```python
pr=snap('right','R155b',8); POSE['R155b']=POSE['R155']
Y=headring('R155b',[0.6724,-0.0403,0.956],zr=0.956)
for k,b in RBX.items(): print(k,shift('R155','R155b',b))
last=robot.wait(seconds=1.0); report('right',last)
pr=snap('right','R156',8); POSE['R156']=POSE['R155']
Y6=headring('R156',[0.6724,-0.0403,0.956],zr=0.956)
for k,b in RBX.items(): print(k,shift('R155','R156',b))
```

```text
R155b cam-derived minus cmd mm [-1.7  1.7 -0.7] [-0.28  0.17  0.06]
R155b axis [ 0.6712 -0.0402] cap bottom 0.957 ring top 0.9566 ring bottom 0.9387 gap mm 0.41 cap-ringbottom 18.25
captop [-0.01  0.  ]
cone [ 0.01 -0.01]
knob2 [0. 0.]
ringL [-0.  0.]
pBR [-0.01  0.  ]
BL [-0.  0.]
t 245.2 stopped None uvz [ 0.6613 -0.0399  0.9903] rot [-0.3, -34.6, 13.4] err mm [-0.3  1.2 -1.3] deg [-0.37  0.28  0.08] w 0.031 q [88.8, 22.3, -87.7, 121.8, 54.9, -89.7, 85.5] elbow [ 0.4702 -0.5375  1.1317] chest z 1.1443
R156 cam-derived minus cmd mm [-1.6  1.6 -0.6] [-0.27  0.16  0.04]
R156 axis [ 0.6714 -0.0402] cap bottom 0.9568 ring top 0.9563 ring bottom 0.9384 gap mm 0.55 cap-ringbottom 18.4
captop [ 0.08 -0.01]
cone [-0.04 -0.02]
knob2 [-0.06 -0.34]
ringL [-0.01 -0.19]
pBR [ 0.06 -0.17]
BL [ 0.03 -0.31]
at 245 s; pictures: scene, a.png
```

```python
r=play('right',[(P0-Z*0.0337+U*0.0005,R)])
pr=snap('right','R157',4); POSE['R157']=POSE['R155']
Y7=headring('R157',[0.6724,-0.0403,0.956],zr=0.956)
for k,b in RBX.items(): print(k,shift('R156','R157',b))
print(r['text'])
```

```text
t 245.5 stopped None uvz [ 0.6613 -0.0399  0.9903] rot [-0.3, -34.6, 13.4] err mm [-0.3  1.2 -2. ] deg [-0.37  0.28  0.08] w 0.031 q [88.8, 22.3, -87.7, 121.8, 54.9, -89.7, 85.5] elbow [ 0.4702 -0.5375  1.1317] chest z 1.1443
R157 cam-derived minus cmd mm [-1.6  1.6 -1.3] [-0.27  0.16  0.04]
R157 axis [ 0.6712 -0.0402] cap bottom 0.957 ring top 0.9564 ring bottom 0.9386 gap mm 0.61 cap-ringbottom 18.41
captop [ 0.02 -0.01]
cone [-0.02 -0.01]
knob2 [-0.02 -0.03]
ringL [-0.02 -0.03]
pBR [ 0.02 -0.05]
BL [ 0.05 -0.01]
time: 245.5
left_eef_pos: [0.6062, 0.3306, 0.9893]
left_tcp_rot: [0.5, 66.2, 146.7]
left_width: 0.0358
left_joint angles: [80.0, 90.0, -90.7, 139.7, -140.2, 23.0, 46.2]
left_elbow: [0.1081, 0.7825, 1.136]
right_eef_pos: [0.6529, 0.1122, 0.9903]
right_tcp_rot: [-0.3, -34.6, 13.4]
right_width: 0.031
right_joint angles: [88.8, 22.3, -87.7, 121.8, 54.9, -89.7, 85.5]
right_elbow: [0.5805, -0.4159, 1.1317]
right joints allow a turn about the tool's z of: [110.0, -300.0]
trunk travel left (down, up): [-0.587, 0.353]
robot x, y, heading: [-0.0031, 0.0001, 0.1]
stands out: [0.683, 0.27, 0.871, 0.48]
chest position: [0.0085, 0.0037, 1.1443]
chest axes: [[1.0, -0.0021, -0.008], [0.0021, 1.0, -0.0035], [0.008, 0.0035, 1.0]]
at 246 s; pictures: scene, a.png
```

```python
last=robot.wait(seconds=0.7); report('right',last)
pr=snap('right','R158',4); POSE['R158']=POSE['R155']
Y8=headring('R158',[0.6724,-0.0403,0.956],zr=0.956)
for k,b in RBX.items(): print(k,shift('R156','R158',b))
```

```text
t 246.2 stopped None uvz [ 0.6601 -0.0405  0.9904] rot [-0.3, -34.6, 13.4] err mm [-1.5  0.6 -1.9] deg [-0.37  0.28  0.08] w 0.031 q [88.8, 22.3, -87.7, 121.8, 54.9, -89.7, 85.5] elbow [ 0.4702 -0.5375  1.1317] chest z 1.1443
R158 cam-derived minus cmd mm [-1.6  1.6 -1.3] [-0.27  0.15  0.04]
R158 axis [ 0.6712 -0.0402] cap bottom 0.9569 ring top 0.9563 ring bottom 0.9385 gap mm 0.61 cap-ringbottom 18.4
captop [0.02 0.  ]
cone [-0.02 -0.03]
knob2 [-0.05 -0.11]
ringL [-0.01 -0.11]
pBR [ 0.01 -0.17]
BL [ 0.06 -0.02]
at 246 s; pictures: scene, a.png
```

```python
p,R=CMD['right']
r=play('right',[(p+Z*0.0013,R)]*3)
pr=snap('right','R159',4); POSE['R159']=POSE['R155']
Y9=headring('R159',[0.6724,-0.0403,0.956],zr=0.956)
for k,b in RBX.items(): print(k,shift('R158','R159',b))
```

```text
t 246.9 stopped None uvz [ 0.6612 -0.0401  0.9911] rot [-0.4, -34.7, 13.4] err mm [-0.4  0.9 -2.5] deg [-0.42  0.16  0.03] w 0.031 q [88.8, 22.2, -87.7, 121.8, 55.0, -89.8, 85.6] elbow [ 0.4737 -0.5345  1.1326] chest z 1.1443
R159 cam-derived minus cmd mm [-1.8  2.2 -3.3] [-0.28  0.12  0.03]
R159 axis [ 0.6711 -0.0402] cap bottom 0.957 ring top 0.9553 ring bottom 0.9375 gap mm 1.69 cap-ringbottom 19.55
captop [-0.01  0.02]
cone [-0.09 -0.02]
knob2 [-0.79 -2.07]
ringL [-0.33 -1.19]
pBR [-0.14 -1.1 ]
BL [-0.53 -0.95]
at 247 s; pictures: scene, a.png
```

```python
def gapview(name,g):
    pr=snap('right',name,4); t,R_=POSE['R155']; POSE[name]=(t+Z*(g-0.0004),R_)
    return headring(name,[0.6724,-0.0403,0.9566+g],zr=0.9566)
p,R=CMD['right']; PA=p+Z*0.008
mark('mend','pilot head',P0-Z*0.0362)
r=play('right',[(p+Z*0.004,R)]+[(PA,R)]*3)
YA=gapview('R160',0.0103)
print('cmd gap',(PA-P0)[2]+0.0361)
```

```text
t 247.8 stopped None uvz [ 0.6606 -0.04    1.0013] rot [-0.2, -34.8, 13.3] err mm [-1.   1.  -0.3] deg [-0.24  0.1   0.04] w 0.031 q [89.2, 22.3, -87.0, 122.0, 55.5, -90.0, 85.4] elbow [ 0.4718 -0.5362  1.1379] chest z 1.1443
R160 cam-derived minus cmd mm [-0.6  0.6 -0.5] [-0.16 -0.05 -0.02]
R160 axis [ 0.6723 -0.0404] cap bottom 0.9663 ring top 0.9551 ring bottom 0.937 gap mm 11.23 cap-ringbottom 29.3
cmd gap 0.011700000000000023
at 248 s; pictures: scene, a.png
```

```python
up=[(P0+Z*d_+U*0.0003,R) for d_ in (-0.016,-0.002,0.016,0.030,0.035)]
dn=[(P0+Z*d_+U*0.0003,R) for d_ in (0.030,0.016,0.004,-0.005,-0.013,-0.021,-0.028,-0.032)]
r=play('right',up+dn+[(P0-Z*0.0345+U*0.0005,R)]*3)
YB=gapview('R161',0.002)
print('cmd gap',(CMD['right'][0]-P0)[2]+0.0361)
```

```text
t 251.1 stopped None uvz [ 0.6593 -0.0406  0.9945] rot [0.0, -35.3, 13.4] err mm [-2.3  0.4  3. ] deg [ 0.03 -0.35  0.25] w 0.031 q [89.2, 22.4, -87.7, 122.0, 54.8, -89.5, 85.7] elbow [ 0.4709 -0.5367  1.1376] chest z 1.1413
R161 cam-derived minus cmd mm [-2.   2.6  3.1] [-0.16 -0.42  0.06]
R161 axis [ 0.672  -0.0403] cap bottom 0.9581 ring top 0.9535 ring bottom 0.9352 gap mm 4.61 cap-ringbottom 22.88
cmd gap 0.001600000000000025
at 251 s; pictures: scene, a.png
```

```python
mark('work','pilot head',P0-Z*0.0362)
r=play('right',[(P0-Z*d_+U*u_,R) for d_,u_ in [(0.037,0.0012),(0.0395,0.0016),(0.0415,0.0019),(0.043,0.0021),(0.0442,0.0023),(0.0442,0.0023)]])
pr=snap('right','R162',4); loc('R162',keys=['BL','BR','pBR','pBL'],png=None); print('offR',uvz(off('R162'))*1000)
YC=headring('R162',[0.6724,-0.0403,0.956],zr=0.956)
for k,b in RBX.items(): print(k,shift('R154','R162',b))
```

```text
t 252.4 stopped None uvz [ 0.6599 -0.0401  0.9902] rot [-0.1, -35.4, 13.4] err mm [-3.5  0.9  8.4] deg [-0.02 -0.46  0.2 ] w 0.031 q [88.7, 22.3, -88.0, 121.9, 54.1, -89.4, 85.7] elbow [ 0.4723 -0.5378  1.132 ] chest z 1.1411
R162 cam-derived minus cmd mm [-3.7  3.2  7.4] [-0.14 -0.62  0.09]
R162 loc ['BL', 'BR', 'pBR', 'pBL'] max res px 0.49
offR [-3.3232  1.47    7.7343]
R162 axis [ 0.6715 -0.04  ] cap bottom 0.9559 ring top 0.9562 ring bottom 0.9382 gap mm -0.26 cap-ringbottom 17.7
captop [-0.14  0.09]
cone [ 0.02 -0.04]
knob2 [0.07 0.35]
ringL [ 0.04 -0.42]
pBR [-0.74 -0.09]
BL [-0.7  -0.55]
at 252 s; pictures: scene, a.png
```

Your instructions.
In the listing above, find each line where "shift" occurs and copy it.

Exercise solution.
for k,b in RBX.items(): print(k,shift('R155','R155b',b))
for k,b in RBX.items(): print(k,shift('R155','R156',b))
for k,b in RBX.items(): print(k,shift('R156','R157',b))
for k,b in RBX.items(): print(k,shift('R156','R158',b))
for k,b in RBX.items(): print(k,shift('R158','R159',b))
for k,b in RBX.items(): print(k,shift('R154','R162',b))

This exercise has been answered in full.